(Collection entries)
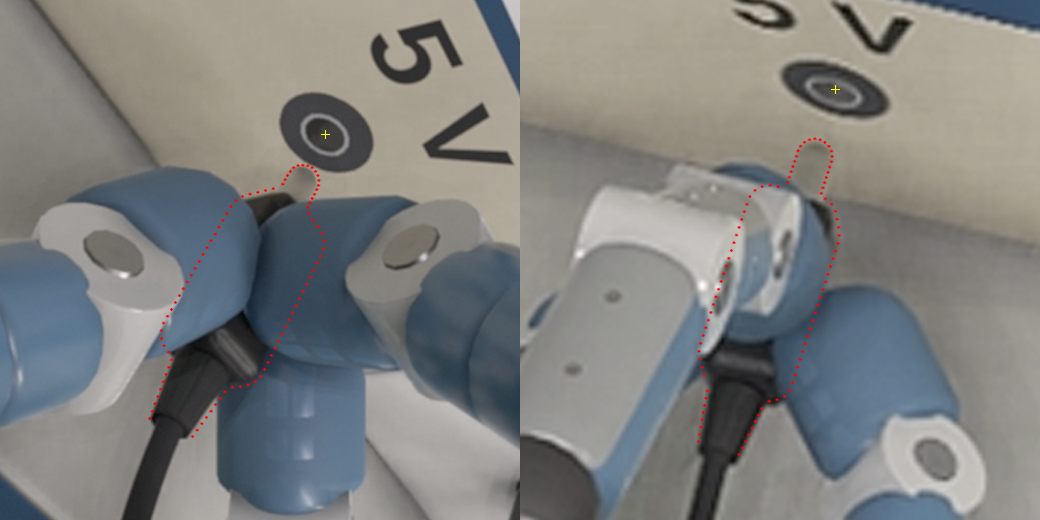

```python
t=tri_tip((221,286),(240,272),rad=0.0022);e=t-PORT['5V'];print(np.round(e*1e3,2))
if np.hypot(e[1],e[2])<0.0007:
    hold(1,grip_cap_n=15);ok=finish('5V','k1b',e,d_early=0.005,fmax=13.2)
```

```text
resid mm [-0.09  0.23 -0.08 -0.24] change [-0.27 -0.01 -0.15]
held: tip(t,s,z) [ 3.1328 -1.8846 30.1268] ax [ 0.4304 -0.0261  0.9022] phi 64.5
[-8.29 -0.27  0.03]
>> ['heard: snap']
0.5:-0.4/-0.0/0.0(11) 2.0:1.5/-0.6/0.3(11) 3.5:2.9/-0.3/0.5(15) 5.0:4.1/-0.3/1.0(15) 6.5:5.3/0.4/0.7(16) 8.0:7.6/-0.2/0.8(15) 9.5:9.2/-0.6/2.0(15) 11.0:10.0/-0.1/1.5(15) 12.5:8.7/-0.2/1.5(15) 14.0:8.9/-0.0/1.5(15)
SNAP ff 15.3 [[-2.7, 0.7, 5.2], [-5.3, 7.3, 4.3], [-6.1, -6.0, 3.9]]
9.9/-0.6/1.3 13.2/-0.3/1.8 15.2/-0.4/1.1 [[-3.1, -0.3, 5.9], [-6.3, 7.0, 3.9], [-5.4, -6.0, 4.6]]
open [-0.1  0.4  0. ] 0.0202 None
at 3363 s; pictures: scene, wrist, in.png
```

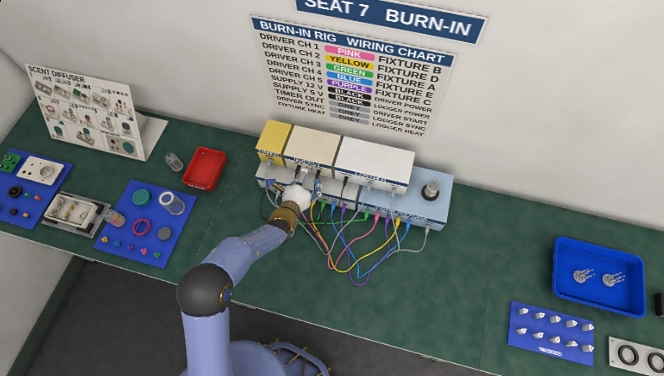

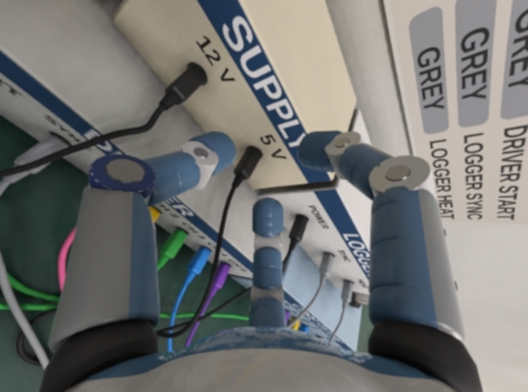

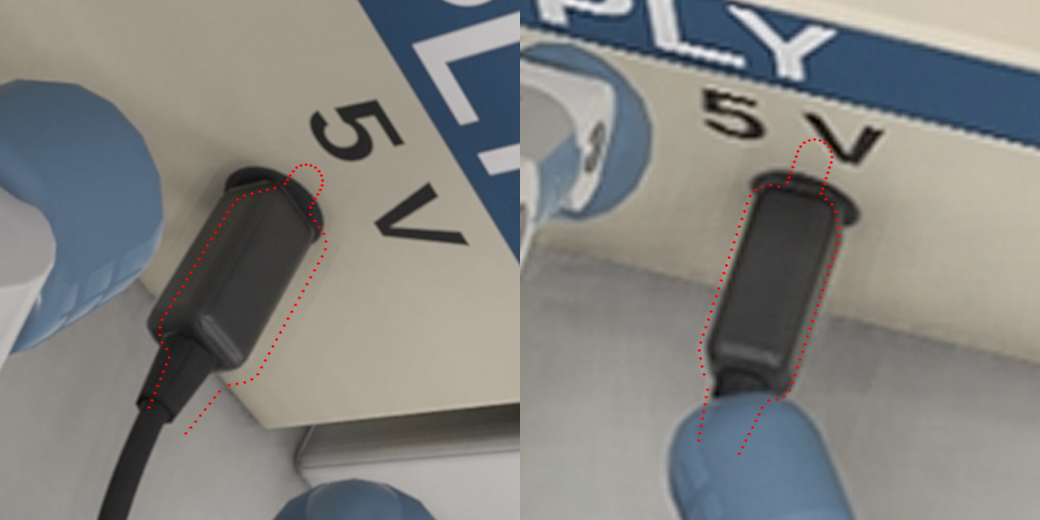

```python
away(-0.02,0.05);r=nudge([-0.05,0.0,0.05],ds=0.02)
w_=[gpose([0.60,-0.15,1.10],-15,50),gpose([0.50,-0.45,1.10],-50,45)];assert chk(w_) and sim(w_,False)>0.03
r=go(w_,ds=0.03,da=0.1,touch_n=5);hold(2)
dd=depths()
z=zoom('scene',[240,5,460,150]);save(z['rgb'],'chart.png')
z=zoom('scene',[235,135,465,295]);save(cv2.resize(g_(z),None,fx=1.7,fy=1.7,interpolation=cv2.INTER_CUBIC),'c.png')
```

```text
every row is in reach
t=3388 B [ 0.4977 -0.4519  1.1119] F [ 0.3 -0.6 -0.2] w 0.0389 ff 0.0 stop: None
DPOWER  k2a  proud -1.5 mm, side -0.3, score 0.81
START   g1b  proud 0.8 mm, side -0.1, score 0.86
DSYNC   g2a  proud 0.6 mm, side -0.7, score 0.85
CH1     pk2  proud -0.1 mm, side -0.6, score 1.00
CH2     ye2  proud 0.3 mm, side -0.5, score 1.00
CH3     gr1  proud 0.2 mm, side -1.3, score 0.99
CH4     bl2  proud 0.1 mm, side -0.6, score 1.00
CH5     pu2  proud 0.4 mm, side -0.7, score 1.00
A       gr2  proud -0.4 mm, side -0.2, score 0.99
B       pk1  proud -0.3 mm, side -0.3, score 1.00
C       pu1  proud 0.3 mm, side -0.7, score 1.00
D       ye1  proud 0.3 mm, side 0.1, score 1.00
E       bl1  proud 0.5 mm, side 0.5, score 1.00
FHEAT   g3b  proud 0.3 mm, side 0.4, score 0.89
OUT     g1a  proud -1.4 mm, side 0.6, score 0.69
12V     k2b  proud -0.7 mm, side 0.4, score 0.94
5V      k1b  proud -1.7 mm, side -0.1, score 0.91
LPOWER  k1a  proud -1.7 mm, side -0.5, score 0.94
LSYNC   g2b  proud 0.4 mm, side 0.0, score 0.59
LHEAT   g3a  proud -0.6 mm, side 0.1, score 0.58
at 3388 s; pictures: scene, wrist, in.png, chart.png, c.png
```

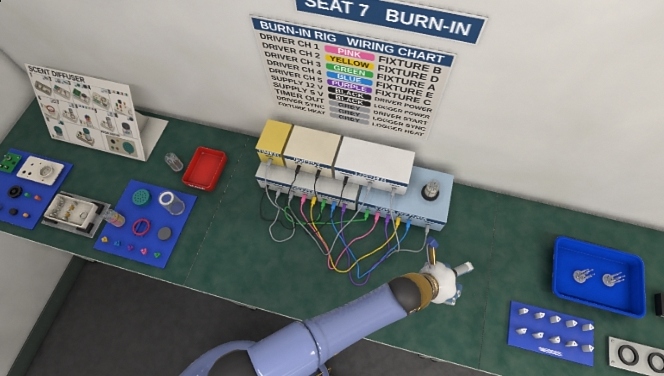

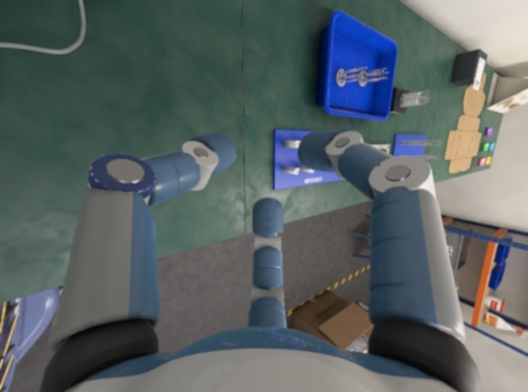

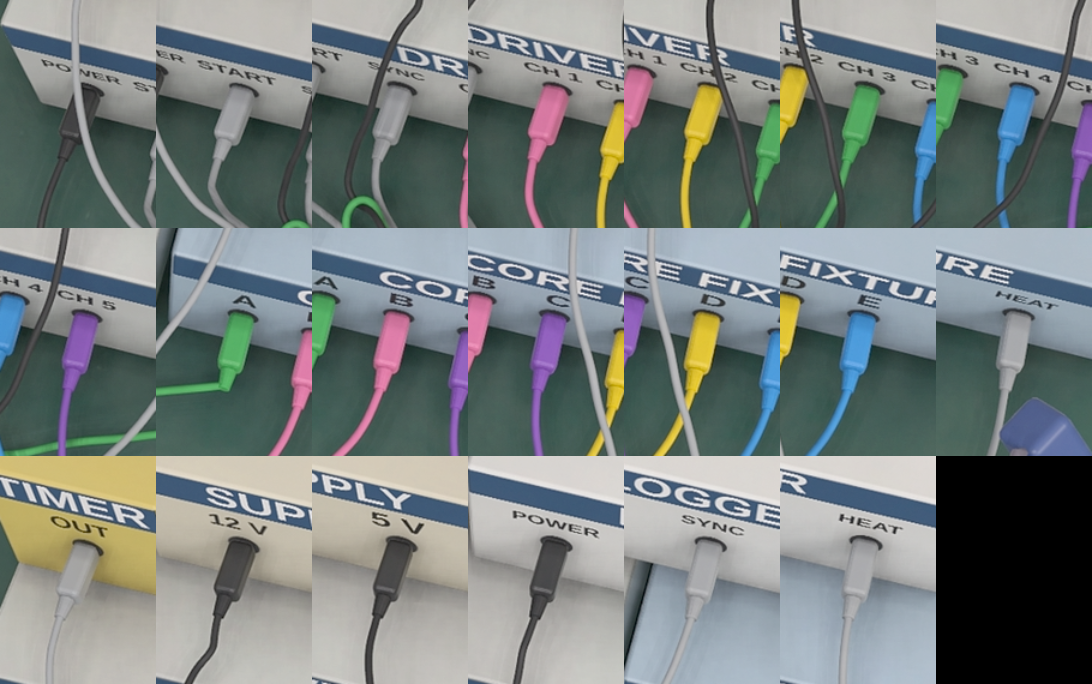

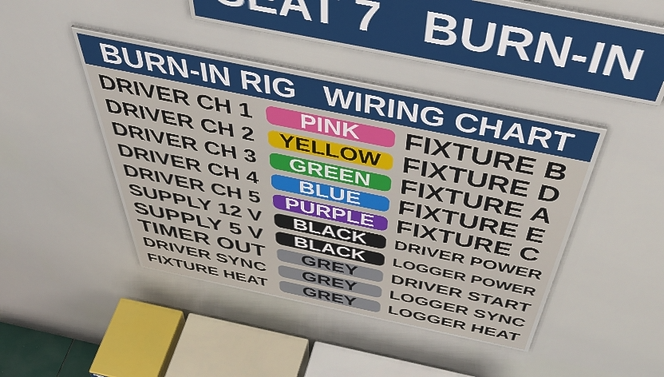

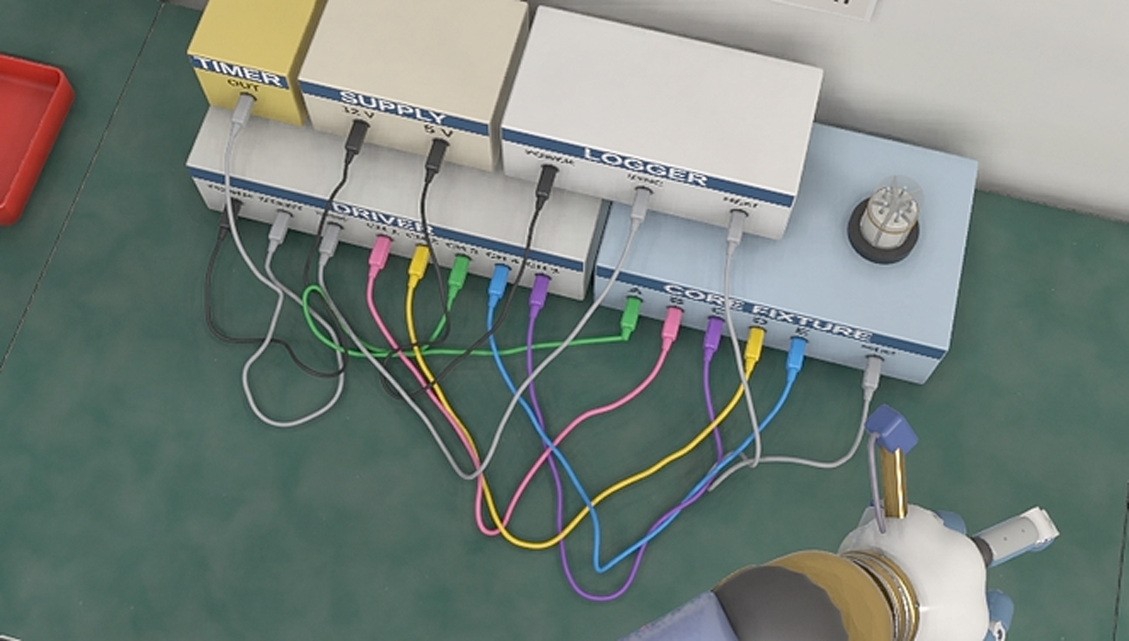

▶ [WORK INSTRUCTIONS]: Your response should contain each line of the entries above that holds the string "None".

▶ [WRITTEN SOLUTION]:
open [-0.1  0.4  0. ] 0.0202 None
z=zoom('scene',[235,135,465,295]);save(cv2.resize(g_(z),None,fx=1.7,fy=1.7,interpolation=cv2.INTER_CUBIC),'c.png')
t=3388 B [ 0.4977 -0.4519  1.1119] F [ 0.3 -0.6 -0.2] w 0.0389 ff 0.0 stop: None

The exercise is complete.